Advisers to the Food and Drug Administration voted 13-1 and 14-0 that the drug, Afrezza, should be approved for Type 1 and Type 2 diabetes, respectively. The FDA doesn’t have to follow the panel’s recommendation. FDA staff raised concerns in a report March 28 that the drug may affect lung function and about missing data from a study on Type 1 diabetes patients.
Afrezza would compete with Indianapolis-based Eli Lilly and Co.’s Humalog and Novo Nordisk A/S’s Novolog, both injected insulins. Novolog generated $3 billion in sales last year and Humalog brought in $2.6 billion, according to data compiled by Bloomberg. Many diabetics begin treatment on an older drug called metformin, a pill which can lose effectiveness over time.
MannKind has spent more than seven years trying to gain approval. The FDA rejected the drug twice, most recently in 2011, after the Valencia, Calif.-based company decided to switch inhalers during the review process.

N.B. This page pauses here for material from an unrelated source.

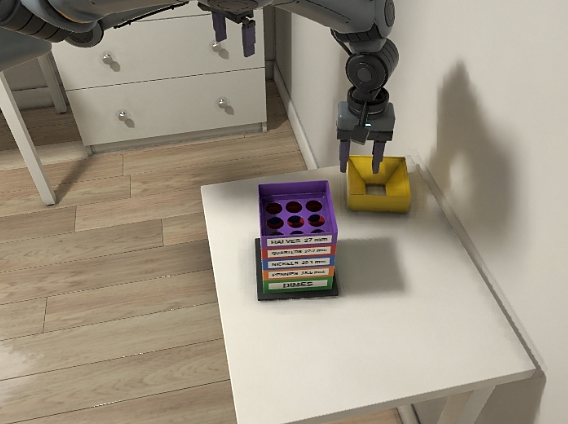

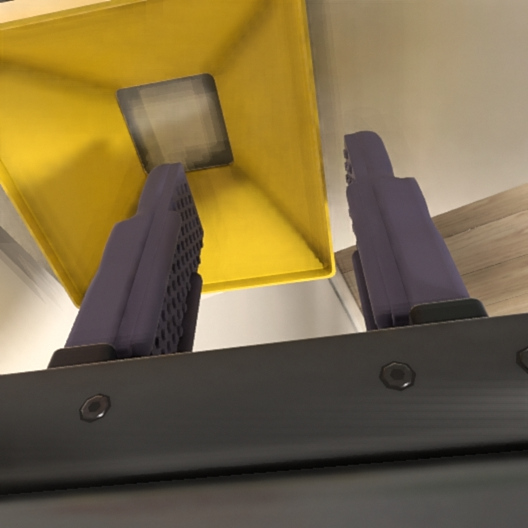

While some panel members who recommended approval expressed reservations about potential safety risks, they said MannKind demonstrated the drug works. The advisers also said the benefit of an alternative to insulin injections outweighed their concerns or could be addressed in the medicine’s labeling
If approved, Afrezza may generate $534 million in 2018, according to the average estimate of three analysts compiled by Bloomberg. The FDA is expected to decide whether to clear the drug for sale by April 15.
MannKind shares more than doubled, to $9.31 each, in after-market trading after being halted during the day for the panel’s meeting. The company declined five straight days leading to the meeting, including a 17-percent drop Monday, to $4.02, the biggest single-day fall since October 2012, as investors were concerned the panel may react negatively to the drug.

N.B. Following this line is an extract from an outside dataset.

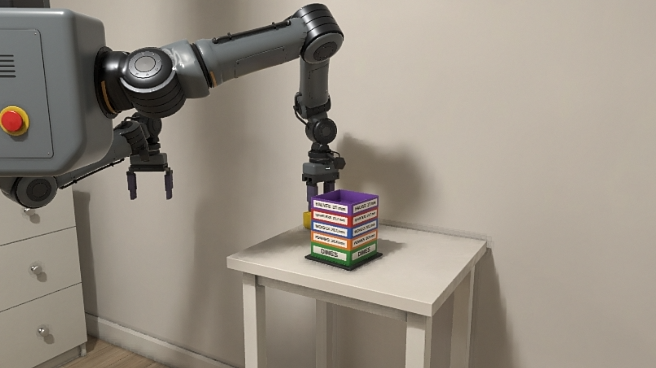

“We are pleased with the advisory committee’s approval recommendation in support of Afrezza, and we appreciate the thoroughness of their review,” Alfred Mann, chairman and CEO, said in a prepared statement. “Diabetes is a major health problem in the United States, and we are committed to bring Afrezza to the many patients who might benefit from this novel product.”

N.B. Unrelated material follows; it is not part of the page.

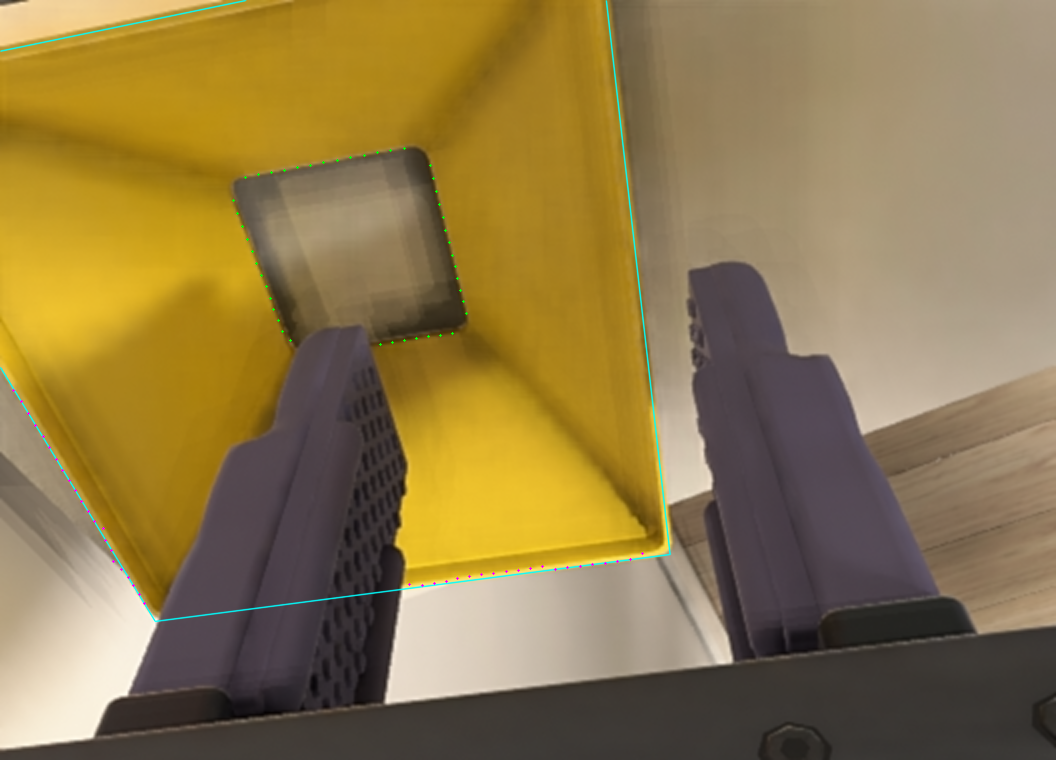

About 26 million people in the U.S. had diabetes in 2010, or 8.3 percent of the population, according to the Centers for Disease Control and Prevention. The condition, which is caused when the body doesn’t use insulin properly or doesn’t make the hormone, is the seventh-leading cause of death in the U.S. Insulin is a hormone secreted by the pancreas that helps the body control blood sugar. Type 2 accounts for 90 percent to 95 percent of diabetes cases in the U.S.
Pfizer Inc. made the only other inhaled insulin, Exubera, approved in 2006. The New York-based drugmaker pulled the product after sales were lower than expected, according to the FDA staff report. The drug was associated with a higher risk of lung cancer because insulin is directly deposited in the lungs and the drug is a growth factor. FDA staff said this may be a concern with Afrezza as well.
FDA staff suggested two post-market studies to evaluate lung-cancer risk.
Lilly tried to produce an inhaled insulin of its own, but abandoned the effort in 2008 after spending tens of millions of dollars on the effort.
Lilly shares fell 11 cents in after-market trading, to $58.71 each, after dropping 4 cents Tuesday during regular market hours.